Giorgio Armani for Phenomena (1985)
Potentially one of the '80s best-kept secrets, this film is an explosive mix of elements: a post-Suspiria Dario Argento picture starring a teenage Jennifer Connelly in her second-ever movie with a wardrobe designed by Giorgio Armani. Phenomena’s story is hard to summarise (know that you shouldn’t watch it if you dislike insects), but visually, it is exquisite. Costume designers Marina Malavasi and Patrizia Massaia worked with Armani, a friend of Argento, and defined Jennifer as the ideal '80s boss lady: think shoulder pads, masculine shirts and tailored trousers. We don’t know much about her, but her radical sophistication at the tender age of 15 puts us invariably on her side as she suffers around the “Swiss Transylvania”. The care placed on the outfits was no happy accident, for this was a match made in heaven: Armani had previously dressed Richard Gere in American Gigolo and would go on to outfit The Intouchables, while D’Argento would direct a catwalk show for Trussardi the following year.
Jean-Paul Gaultier for The Cook, The Thief, His Wife and Her Lover (1989)

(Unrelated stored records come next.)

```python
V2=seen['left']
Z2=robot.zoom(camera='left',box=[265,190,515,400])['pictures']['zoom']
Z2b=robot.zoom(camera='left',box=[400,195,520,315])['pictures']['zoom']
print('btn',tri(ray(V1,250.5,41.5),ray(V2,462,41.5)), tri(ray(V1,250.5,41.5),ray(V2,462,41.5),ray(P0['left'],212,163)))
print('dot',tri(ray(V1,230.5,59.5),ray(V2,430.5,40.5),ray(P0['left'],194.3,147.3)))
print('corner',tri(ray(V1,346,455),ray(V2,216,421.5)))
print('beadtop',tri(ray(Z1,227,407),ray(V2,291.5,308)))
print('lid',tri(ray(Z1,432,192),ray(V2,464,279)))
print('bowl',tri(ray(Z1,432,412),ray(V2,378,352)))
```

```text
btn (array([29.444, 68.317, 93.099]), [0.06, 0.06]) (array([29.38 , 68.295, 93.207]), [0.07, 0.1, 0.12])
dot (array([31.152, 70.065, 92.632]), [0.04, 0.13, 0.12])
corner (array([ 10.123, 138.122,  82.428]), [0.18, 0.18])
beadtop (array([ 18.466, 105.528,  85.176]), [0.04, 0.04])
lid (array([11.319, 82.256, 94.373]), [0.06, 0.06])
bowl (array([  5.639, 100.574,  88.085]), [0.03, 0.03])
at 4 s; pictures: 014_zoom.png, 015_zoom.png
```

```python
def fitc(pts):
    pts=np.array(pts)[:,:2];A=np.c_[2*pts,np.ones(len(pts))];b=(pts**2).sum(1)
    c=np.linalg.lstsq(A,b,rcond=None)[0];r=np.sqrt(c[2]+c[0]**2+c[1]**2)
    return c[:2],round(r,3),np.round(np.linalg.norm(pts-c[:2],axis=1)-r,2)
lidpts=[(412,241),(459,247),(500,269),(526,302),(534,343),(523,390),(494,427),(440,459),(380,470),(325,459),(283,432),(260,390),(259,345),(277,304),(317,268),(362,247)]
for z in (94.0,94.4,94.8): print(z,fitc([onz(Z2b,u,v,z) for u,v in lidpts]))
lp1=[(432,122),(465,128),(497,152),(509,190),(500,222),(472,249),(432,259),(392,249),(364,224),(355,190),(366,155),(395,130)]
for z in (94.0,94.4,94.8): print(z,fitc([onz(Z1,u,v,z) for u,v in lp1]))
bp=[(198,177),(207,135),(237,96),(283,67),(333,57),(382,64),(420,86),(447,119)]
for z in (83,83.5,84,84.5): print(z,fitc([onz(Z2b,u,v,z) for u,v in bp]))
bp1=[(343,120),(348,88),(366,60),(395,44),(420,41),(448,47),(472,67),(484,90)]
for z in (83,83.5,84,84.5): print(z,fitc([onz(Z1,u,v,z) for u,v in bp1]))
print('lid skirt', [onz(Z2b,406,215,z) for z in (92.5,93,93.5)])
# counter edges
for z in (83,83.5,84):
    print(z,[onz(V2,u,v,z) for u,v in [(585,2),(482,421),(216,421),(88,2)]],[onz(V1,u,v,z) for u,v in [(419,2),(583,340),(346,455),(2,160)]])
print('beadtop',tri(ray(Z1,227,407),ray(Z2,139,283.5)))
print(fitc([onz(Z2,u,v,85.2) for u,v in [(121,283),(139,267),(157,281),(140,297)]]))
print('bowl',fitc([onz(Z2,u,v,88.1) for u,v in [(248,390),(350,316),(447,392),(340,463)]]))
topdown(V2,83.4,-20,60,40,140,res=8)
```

A theatrical designer if there ever was one, Jean-Paul Gaultier is best rememberd in Hollywood for his contribution to Luc Besson’s The Fifth Element (1997). A lesser-known fact is that a few years earlier he was also in charge of the costumes for The Cook…, a grotesque drama directed by Peter Greenaway. Superb in its visual compositions and outlandish in its plot, it starred Helen Mirren as a woman saddened by life with a horrible husband. Her outfits reflect her oppression—we’re talking corsets, feathers, veils—and change colours to camouflage her in the spaces she occupies. Eccentric, baroque, and atemporal, the story and settings are reminiscent of an opera, and Gaultier’s designs, including the plain brown suit of the title’s lover, are a true feast for the eyes.
Yohji Yamamoto for Teknolust (2002)
The millenium bug awoke the creativity of many at the turn of the century, Teknolust being one of the oddest experiments. A feminist-leaning, sci-fi romantic comedy directed by artist Lynn Hershman Leeson, it starred Tilda Swinton as a scientist that has developed three clones, each one defined by a different colour, on a mission to chase men. While Rosetta, the scientist, is a normie plain Jane, the gleaming Marine, Olive and Ruby are dressed for success by Yohji Yamamoto in minimal monochrome outfits that mix traditional Japanese influences with ‘00s futuristic fabrics. Yamamoto, who is also known for his frequent collaborations with cult director Takeshi Kitano, is a perfect choice to imbue this Metaverse-y fable with class and coolness.